“By calling this covenant ‘new,’ he has made the first one obsolete; and what is obsolete and outdated will soon disappear” (Hebrews 8:13).
GONE AND BURIED
The book of Hebrews was written, it seems, sometime before 64 AD. Because we read the author saying that the recipients had not yet shed their blood for the faith: “In your struggle against sin, you have not yet resisted to the point of shedding your blood” (Heb 12:4).
64 AD, was the date when Emperor Nero began persecuting Christians and then they did indeed shed their blood.
So in the title verse today we see that the old covenant would soon disappear. And that prophecy came true because Temple worship and animal sacrifice ended in 70 AD when the Roman army destroyed the Temple in Jerusalem.

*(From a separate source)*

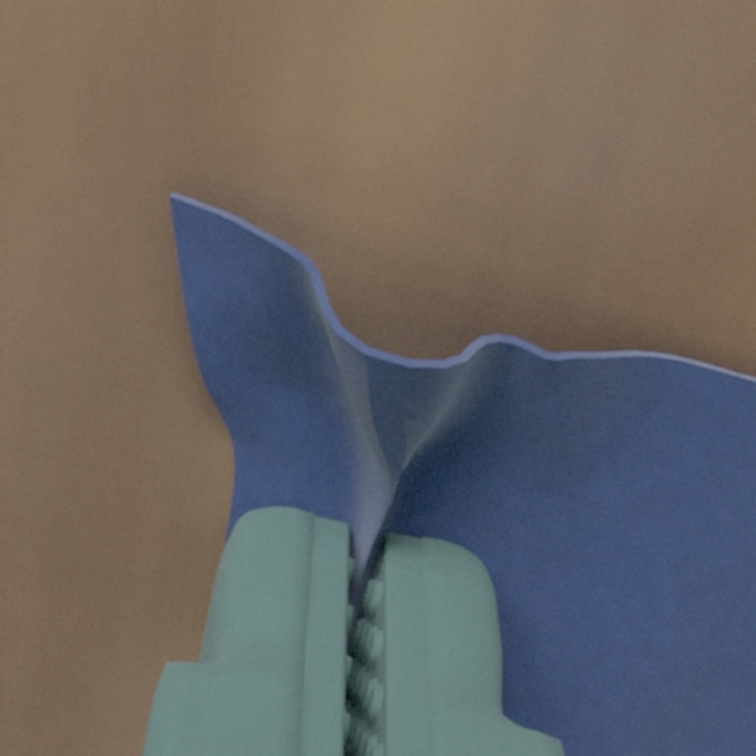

Jeremiah told us that God would make a “new covenant” where “I will put My laws in their minds and inscribe them on their hearts” (Jer 31:33).
Formerly the laws had been written on hard stone tablets, but now they would be written on soft human hearts. The old covenant passed away never to be revived. “People will no longer say, ‘The ark of the covenant of the LORD.’ It will never enter their minds or be remembered; it will not be missed, nor will another one be made” (Jer 3:16).

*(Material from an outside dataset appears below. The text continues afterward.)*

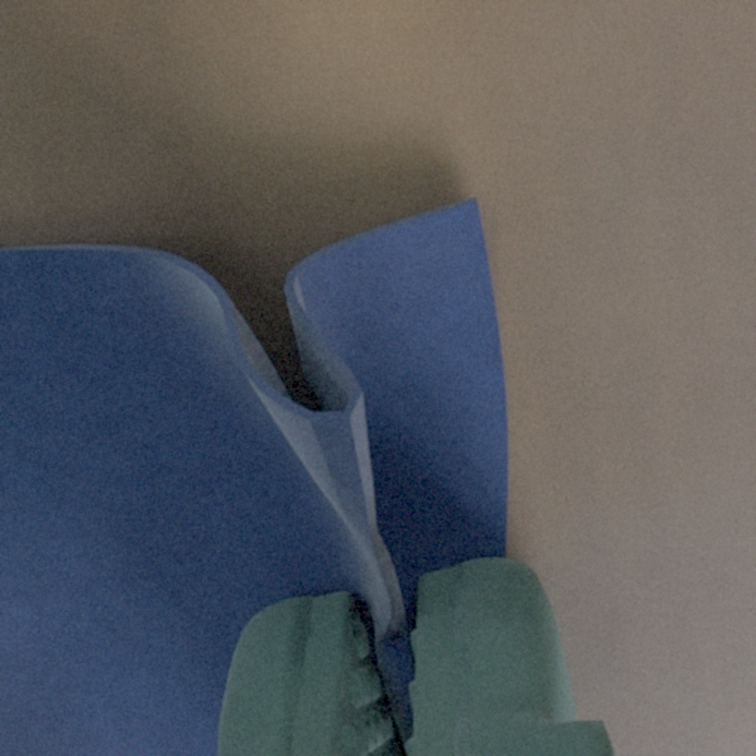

The ark of the covenant served its purpose but is now gone and buried somewhere. Unlike Christ who was buried but only for three days. Christ was resurrected but the old covenant will not be.
Christ has now entered the true sanctuary in heaven, not a copy of one made by Moses. “A minister of the sanctuary, and of the true tabernacle, which the Lord pitched, and not man” (Heb 8:2).

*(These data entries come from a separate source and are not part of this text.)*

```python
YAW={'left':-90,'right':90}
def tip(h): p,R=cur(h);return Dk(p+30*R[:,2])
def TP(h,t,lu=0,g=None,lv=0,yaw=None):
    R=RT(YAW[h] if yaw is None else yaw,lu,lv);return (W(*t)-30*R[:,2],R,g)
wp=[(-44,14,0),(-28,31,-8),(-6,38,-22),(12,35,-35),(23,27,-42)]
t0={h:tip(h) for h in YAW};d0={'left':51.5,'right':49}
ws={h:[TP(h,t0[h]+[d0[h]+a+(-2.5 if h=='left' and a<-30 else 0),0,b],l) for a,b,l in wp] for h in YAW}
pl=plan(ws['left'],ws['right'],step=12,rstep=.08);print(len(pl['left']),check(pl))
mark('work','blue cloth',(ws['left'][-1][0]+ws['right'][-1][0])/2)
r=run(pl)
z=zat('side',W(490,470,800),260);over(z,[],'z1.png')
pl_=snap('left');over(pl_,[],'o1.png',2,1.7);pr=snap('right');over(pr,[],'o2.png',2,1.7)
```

So we see that the old has gone and the new has come. The old covenant served as a copy. “The law is only a shadow of the good things that are coming” (Heb 10:1).
Since Christ has come and made the new covenant the old is no longer needed but was a schoolteacher to bring us to faith in Christ. “These are a shadow of the things that were to come; the reality, however, is found in Christ” (Col 2:17).
Jesus has made a new covenant with us: “This cup is the new covenant in my blood, which is poured out for you” (Luke 22:20).
So we see that the old has gone and is not going to return, unlike Jesus, who will return.
“Christ, having been offered once to bear the sins of many, will appear a second time, not to deal with sin but to save those who are eagerly waiting for him” (Heb 9:28).